Any clinical trial is a risk. It is a step into the unknown.
And, importantly, the full clinical value of a medicine may not be known for years after it is approved by the Food and Drug Administration (FDA). A 2012 report from Boston Healthcare points out how ongoing research evaluates the medicine’s effectiveness “in less-advanced disease, in combination with other therapies, in patient subpopulations, and in different cancer types altogether.” This research usually leads to a broader understanding of the full clinical value of the medicine and “may prove a greater benefit to patients than demonstrated at the time of initial approval.”
There is no reward without risk and continued investment. That is why biopharmaceutical companies continue to search for new treatments despite these incredible odds.

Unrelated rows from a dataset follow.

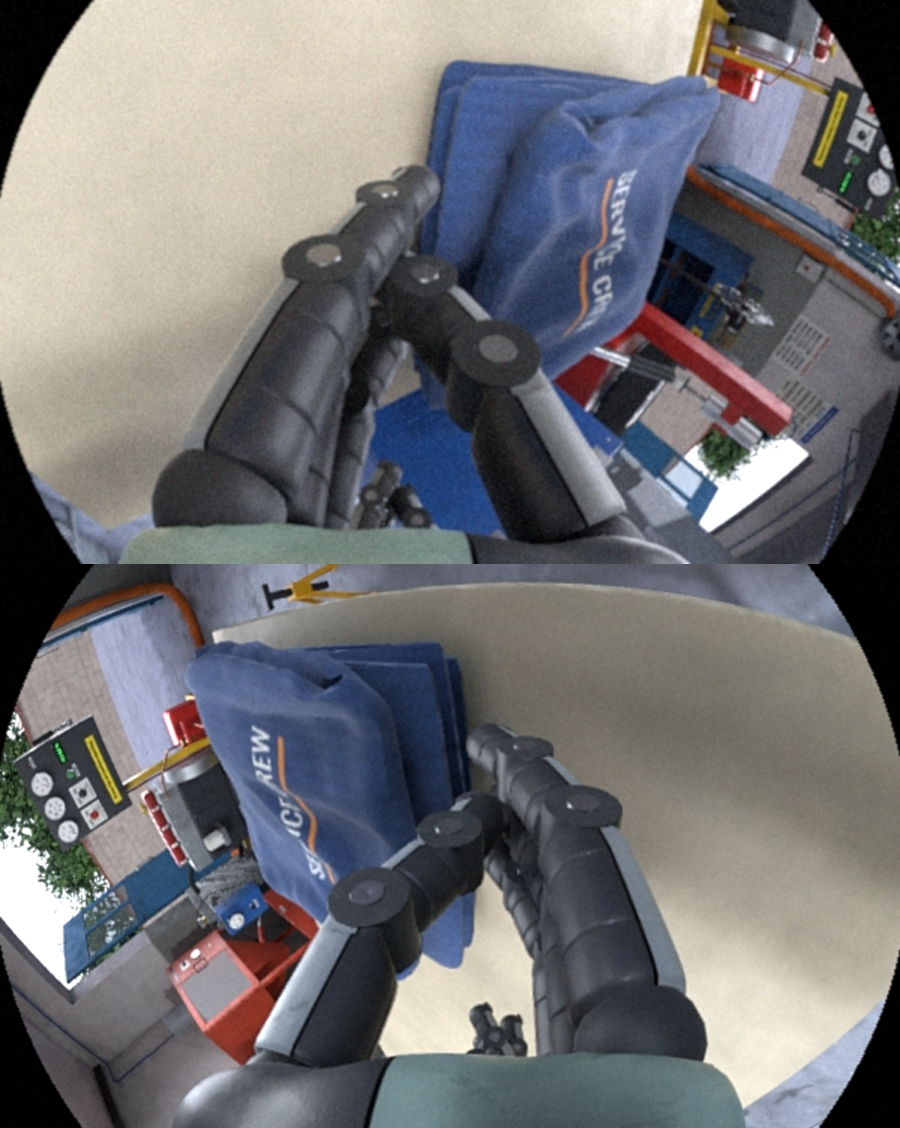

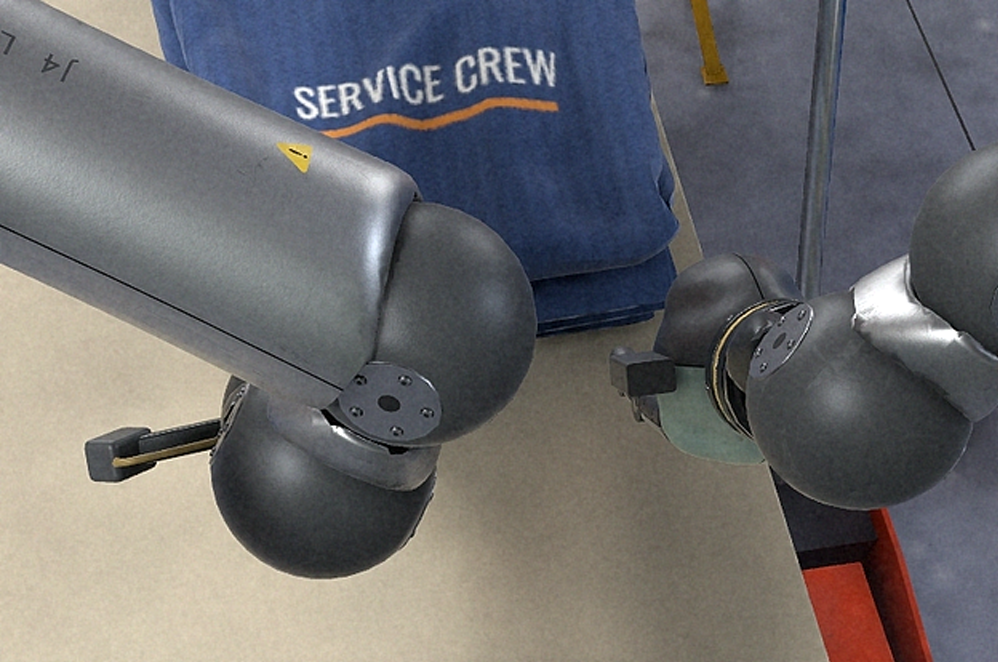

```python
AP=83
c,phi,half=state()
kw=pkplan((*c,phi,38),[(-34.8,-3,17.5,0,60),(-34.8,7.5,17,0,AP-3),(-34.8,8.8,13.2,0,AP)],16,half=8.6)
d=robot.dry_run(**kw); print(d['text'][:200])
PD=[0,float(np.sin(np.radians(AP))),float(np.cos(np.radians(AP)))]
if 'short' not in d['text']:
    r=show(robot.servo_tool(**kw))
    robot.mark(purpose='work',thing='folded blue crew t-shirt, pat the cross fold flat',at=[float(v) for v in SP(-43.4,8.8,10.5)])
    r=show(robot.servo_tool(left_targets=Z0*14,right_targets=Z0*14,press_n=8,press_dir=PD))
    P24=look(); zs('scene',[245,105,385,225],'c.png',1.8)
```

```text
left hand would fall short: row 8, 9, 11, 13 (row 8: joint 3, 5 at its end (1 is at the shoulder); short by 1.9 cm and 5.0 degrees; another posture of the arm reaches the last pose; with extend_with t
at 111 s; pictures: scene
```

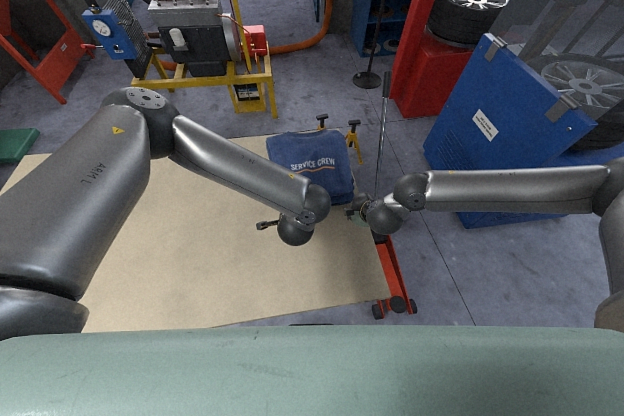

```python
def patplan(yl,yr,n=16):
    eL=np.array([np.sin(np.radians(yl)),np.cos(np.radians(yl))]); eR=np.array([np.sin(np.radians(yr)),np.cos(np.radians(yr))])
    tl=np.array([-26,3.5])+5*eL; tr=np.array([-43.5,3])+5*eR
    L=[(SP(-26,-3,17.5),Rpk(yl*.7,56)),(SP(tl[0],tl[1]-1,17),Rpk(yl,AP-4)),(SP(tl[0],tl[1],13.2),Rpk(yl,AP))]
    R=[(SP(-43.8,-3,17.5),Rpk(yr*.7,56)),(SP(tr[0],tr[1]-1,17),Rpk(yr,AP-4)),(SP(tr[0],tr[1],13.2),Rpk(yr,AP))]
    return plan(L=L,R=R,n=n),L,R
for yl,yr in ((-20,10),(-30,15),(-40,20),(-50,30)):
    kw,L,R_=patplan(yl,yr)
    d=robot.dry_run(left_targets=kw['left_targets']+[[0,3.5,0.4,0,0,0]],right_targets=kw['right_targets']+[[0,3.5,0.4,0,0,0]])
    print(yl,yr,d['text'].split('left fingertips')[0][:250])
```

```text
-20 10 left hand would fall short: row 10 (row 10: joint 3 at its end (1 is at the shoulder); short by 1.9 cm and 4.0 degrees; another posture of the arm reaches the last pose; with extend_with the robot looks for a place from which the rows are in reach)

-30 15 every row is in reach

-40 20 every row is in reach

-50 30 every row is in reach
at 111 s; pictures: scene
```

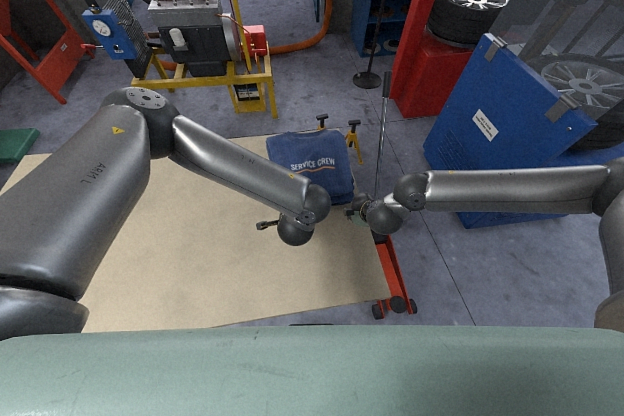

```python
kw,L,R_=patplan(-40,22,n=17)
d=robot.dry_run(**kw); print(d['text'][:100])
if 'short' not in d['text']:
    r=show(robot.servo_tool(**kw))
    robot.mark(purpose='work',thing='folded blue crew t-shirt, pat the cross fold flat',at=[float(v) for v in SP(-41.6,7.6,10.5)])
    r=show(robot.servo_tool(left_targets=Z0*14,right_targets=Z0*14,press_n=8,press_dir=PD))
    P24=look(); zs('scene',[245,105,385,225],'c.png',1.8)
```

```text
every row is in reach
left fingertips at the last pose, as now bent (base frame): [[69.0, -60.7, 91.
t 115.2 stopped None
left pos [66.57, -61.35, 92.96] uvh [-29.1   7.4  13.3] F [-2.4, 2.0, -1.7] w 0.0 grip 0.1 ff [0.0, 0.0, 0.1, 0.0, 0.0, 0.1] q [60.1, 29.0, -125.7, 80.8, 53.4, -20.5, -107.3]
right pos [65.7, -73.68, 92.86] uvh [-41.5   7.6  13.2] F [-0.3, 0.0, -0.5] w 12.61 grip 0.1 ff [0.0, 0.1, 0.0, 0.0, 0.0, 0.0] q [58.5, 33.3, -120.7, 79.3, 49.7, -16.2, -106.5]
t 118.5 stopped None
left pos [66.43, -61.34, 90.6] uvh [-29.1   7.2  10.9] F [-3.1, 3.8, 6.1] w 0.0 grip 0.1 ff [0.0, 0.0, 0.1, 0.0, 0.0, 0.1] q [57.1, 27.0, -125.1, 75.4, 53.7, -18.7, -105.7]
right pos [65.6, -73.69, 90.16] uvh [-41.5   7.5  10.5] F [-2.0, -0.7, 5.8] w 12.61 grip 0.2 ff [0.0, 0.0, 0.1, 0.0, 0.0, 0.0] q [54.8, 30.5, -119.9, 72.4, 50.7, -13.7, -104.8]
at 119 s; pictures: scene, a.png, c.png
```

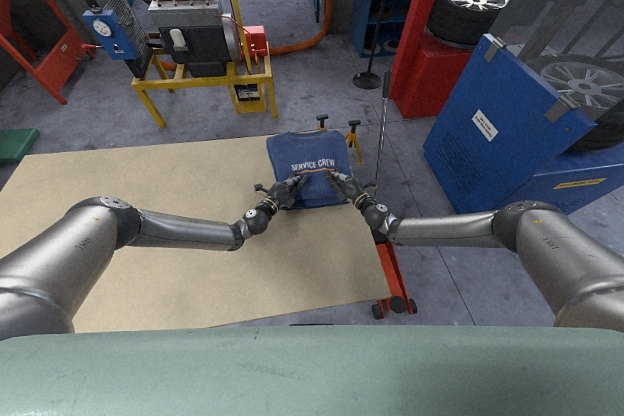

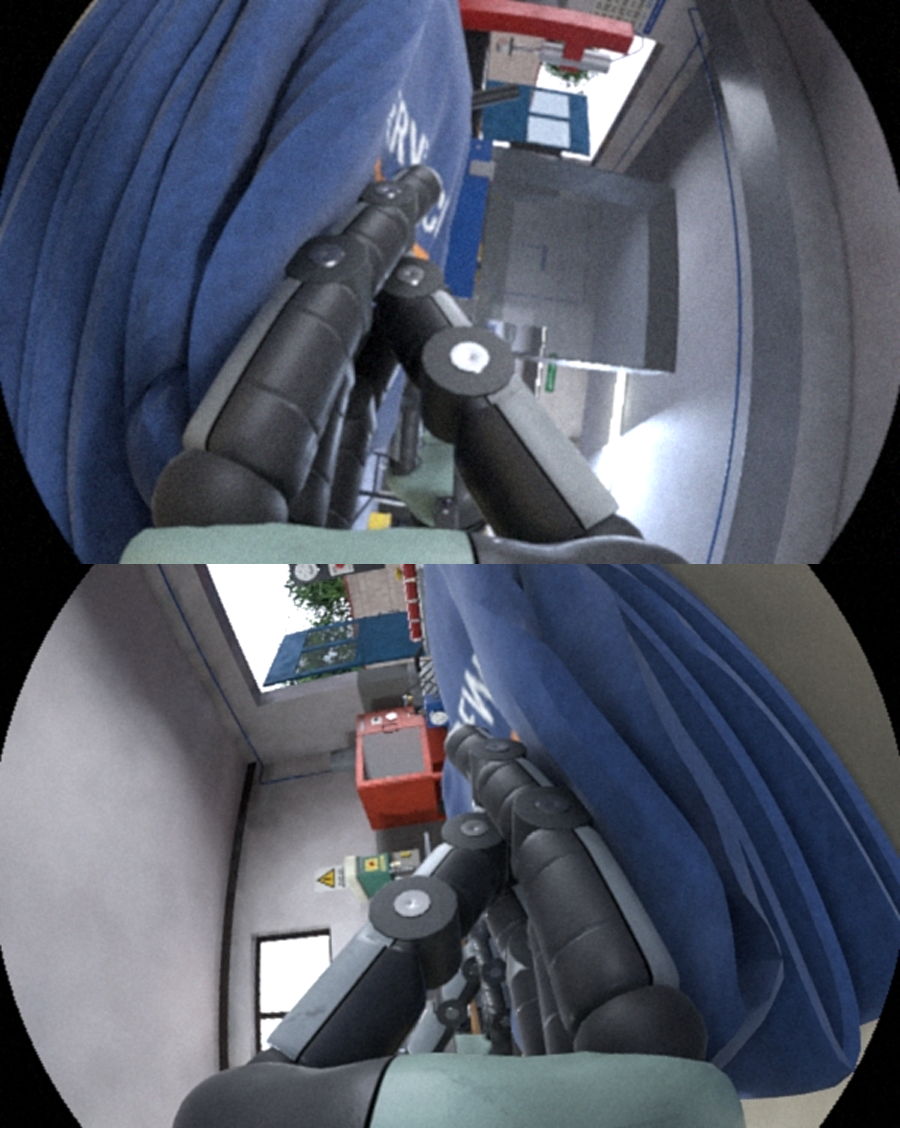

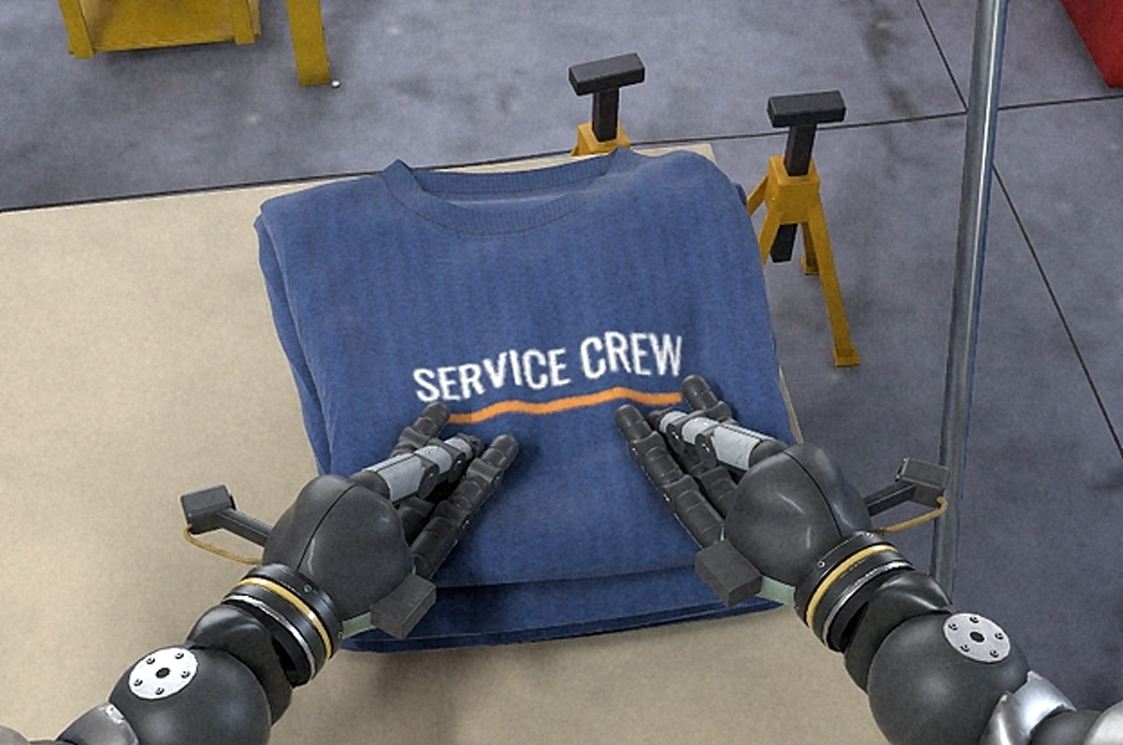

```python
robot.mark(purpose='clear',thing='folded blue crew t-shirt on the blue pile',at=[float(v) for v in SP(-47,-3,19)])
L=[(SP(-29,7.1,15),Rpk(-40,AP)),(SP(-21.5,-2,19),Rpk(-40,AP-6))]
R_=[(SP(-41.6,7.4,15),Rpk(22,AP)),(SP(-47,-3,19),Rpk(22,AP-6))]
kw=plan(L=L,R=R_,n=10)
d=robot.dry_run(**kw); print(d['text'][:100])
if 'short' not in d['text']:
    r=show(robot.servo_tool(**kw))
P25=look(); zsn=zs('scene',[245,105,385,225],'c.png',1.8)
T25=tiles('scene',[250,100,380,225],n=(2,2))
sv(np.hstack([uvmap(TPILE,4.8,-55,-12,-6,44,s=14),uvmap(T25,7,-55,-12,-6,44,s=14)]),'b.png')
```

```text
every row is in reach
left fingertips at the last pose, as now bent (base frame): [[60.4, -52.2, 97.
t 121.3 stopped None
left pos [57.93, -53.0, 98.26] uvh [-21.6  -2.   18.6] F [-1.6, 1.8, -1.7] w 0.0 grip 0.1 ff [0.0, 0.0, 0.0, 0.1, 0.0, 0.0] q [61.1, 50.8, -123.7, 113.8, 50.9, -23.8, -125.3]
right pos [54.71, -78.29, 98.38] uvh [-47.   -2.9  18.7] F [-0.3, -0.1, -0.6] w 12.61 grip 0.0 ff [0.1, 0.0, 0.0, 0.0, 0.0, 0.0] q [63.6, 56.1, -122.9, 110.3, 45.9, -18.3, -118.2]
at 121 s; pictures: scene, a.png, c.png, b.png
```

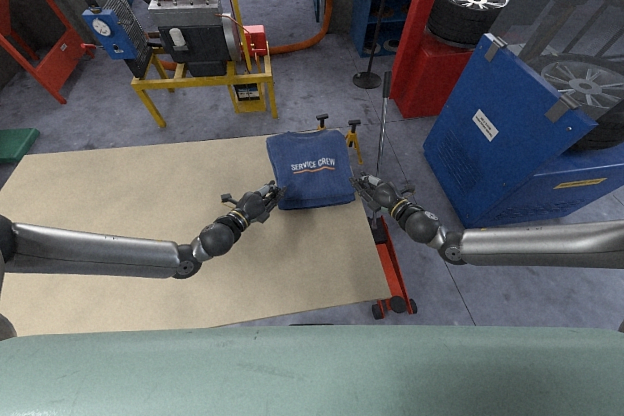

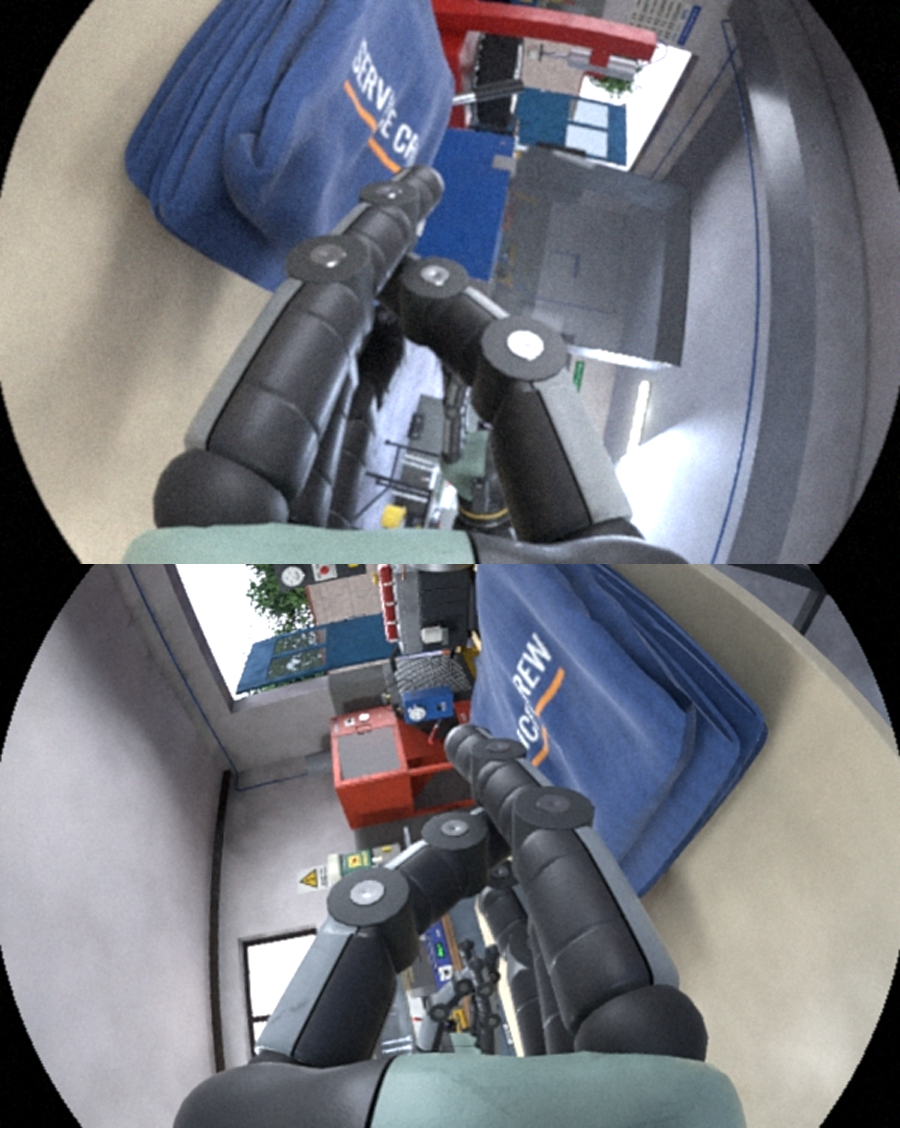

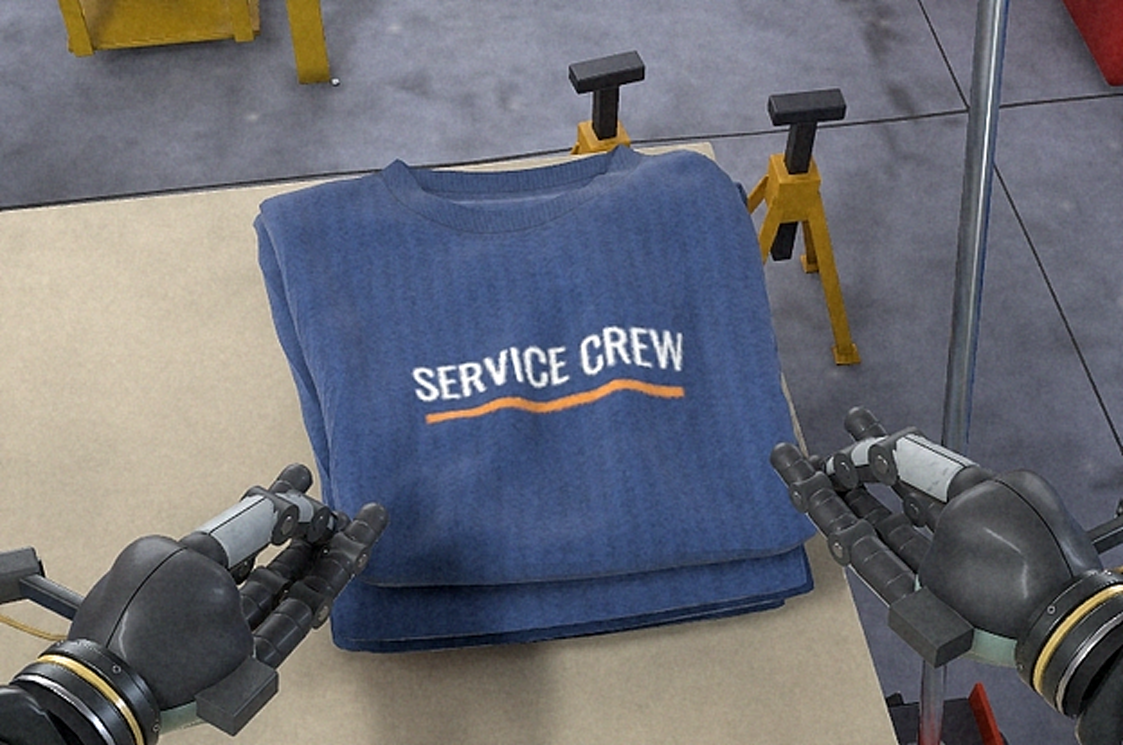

After all, the societal value of medicines is evident: longer lives mean more time with family, friends, work or however you choose. The economic value is known, too, as health breakthroughs are estimated to add about $3 trillion per year to national wealth.
And there is hope for the future. Right now biopharmaceutical companies currently have 771 medicines and vaccines to treat or prevent cancer in clinical trials or awaiting FDA review.
The biopharmaceutical pipeline has never been more promising. But for the full promise of medical innovation to be achieved, we must ensure that patients who need these medicines are able to access them. Unfortunately, the current insurance model requires patients to pay a larger and larger share of their medicine costs – far more than for the care they receive at a physician’s office or in the hospital.
Rapidly growing cost-sharing for cancer medicines is making it harder for patients to afford life-saving medicines that can transform their lives. And it distorts the important public dialogue about the cost of cancer medicines by making cancer medicines appear to be more expensive than they are, particularly compared to other health care services.
Why are cancer drugs expensive?, that is a good question. But so is: what is the ultimate value of cancer medicines for patients?
If we only ask ourselves the first question and ignore the second, it could have unintended consequences for the millions of patients who are asking themselves every day: what if I never get cured?